For almost two centuries luthiers have been copying instruments using the French method which, Torbjörn Zethelius argues, doesn’t give the interior carving of the violin the primacy it deserves – and crucially, that which it had in the hands of the original Italian makers
The following is an extract from a longer article in The Strad November 2017 – to read it in full, download the issue on desktop computer or via the The Strad App, or buy the print edition
As Paris became the violin capital of the world, new concepts in lutherie such as producing copies – ‘models’ – of fine Italian instruments were introduced. The Italian philosophy of the importance of the internal space was overtaken … The French method is our heritage from this tumultuous time – for better or worse.
I suggest that the modern method of starting with the outside arch is an integral part of the French method – as violin making evolved into copying the external resemblance of fine Italian instruments without proper understanding of how they were originally conceived.

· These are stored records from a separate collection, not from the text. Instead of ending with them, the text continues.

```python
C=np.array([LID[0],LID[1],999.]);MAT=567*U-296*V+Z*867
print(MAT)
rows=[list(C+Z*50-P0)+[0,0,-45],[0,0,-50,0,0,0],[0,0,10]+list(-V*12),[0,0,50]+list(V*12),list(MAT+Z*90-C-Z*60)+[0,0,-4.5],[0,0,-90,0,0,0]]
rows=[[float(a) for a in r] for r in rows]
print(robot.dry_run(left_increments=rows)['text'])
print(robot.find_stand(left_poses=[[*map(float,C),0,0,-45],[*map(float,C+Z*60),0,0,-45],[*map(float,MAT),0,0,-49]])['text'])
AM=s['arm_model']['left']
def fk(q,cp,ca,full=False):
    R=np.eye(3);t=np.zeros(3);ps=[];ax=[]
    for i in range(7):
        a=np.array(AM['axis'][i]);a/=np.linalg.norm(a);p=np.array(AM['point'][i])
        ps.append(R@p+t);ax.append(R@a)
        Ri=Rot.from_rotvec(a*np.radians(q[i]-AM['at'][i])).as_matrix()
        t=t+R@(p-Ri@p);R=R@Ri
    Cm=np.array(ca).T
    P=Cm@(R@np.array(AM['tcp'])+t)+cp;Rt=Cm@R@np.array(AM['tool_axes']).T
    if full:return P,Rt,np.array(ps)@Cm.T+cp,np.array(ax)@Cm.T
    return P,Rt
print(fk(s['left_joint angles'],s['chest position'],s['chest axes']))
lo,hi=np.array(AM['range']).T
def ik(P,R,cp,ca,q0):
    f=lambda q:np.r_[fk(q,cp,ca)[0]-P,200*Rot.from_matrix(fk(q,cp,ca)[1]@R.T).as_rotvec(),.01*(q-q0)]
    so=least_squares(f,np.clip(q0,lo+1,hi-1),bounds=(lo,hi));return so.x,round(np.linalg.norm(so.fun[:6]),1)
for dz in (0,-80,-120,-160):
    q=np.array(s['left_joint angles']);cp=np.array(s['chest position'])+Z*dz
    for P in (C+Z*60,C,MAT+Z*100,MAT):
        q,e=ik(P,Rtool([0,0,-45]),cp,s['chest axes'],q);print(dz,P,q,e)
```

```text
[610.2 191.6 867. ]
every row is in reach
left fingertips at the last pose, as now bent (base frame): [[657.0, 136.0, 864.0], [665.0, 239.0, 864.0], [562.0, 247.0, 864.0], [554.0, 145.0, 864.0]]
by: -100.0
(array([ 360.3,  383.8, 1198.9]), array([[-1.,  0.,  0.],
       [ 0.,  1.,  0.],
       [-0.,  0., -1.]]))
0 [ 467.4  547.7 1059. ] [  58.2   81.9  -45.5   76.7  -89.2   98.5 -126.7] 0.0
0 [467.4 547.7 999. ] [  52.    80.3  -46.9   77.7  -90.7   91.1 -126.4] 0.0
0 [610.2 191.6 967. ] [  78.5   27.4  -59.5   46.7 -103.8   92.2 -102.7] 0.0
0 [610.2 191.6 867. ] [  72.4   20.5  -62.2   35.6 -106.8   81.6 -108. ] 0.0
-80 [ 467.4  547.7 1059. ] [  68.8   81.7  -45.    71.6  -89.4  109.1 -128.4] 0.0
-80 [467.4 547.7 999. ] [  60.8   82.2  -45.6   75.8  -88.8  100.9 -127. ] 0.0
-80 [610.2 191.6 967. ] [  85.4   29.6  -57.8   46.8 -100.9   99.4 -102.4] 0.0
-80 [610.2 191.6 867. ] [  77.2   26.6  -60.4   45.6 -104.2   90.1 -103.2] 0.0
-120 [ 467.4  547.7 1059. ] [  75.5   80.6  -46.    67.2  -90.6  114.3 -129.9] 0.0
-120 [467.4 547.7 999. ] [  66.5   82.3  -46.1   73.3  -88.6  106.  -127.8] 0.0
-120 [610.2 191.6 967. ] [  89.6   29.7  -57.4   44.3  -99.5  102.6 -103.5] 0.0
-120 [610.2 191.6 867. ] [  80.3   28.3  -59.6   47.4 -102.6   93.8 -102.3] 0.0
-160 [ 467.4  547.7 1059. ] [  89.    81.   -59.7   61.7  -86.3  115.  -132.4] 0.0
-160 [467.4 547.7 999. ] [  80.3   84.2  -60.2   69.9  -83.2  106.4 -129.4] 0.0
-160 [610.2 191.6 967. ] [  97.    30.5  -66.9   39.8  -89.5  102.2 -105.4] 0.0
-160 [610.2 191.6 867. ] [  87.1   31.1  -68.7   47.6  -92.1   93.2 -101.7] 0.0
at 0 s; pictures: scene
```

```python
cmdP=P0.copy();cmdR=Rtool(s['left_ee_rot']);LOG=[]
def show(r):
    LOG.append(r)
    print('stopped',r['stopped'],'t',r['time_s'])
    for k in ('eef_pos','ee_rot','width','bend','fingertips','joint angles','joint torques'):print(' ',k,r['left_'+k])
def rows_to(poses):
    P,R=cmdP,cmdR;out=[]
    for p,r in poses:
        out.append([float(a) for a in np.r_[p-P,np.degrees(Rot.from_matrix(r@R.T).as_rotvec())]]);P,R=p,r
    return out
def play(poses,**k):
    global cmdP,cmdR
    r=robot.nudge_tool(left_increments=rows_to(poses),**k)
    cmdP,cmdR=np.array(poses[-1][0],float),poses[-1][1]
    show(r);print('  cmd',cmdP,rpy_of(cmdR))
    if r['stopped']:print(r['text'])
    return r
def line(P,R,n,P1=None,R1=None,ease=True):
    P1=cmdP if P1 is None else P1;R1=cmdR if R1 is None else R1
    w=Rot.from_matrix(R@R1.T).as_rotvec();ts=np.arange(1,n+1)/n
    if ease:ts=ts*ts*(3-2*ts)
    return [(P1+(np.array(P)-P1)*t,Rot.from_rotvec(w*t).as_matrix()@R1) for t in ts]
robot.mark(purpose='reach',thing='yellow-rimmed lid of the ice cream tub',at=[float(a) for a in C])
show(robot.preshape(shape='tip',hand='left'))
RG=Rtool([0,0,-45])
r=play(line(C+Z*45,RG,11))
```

Today, more than 200 years since the introduction of the French method, Stradivari, Guarneri ‘del Gesù’ and other Italian ‘models’ are merrily flooding the market, with few if any luthiers or players properly reflecting on the absurdity of this practice. I see signs of a growing fatigue with copies. Until recently the concept of starting the arching from the inside was unthinkable to the modern maker, deemed by many, if not most, as simply ridiculous. I suppose that this is about to change.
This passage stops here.